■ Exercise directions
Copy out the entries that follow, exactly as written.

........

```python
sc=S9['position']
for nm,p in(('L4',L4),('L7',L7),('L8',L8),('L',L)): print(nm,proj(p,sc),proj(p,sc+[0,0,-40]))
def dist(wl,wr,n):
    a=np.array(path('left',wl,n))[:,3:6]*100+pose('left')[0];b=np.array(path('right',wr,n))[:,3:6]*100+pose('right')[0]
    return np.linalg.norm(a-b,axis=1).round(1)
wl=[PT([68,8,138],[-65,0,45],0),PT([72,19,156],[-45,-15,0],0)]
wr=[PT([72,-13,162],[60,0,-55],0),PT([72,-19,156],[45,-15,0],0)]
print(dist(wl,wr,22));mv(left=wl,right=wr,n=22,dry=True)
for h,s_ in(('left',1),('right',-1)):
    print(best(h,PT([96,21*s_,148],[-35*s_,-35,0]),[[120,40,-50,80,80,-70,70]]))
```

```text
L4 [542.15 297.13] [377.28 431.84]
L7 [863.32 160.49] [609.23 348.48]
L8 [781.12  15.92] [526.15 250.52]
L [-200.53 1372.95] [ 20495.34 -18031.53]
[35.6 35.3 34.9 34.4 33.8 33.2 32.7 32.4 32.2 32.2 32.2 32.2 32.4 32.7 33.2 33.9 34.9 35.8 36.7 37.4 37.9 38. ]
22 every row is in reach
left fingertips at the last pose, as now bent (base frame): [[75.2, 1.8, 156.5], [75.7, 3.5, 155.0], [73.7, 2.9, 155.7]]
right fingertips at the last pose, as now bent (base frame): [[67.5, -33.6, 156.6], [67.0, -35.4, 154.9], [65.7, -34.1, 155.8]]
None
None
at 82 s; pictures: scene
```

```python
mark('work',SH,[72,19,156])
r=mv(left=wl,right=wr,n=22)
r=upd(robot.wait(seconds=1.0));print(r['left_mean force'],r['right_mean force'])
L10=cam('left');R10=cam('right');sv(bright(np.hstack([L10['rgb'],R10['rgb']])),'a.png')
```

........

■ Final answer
```python
sc=S9['position']
for nm,p in(('L4',L4),('L7',L7),('L8',L8),('L',L)): print(nm,proj(p,sc),proj(p,sc+[0,0,-40]))
def dist(wl,wr,n):
    a=np.array(path('left',wl,n))[:,3:6]*100+pose('left')[0];b=np.array(path('right',wr,n))[:,3:6]*100+pose('right')[0]
    return np.linalg.norm(a-b,axis=1).round(1)
wl=[PT([68,8,138],[-65,0,45],0),PT([72,19,156],[-45,-15,0],0)]
wr=[PT([72,-13,162],[60,0,-55],0),PT([72,-19,156],[45,-15,0],0)]
print(dist(wl,wr,22));mv(left=wl,right=wr,n=22,dry=True)
for h,s_ in(('left',1),('right',-1)):
    print(best(h,PT([96,21*s_,148],[-35*s_,-35,0]),[[120,40,-50,80,80,-70,70]]))
```

```text
L4 [542.15 297.13] [377.28 431.84]
L7 [863.32 160.49] [609.23 348.48]
L8 [781.12  15.92] [526.15 250.52]
L [-200.53 1372.95] [ 20495.34 -18031.53]
[35.6 35.3 34.9 34.4 33.8 33.2 32.7 32.4 32.2 32.2 32.2 32.2 32.4 32.7 33.2 33.9 34.9 35.8 36.7 37.4 37.9 38. ]
22 every row is in reach
left fingertips at the last pose, as now bent (base frame): [[75.2, 1.8, 156.5], [75.7, 3.5, 155.0], [73.7, 2.9, 155.7]]
right fingertips at the last pose, as now bent (base frame): [[67.5, -33.6, 156.6], [67.0, -35.4, 154.9], [65.7, -34.1, 155.8]]
None
None
at 82 s; pictures: scene
```

```python
mark('work',SH,[72,19,156])
r=mv(left=wl,right=wr,n=22)
r=upd(robot.wait(seconds=1.0));print(r['left_mean force'],r['right_mean force'])
L10=cam('left');R10=cam('right');sv(bright(np.hstack([L10['rgb'],R10['rgb']])),'a.png')
```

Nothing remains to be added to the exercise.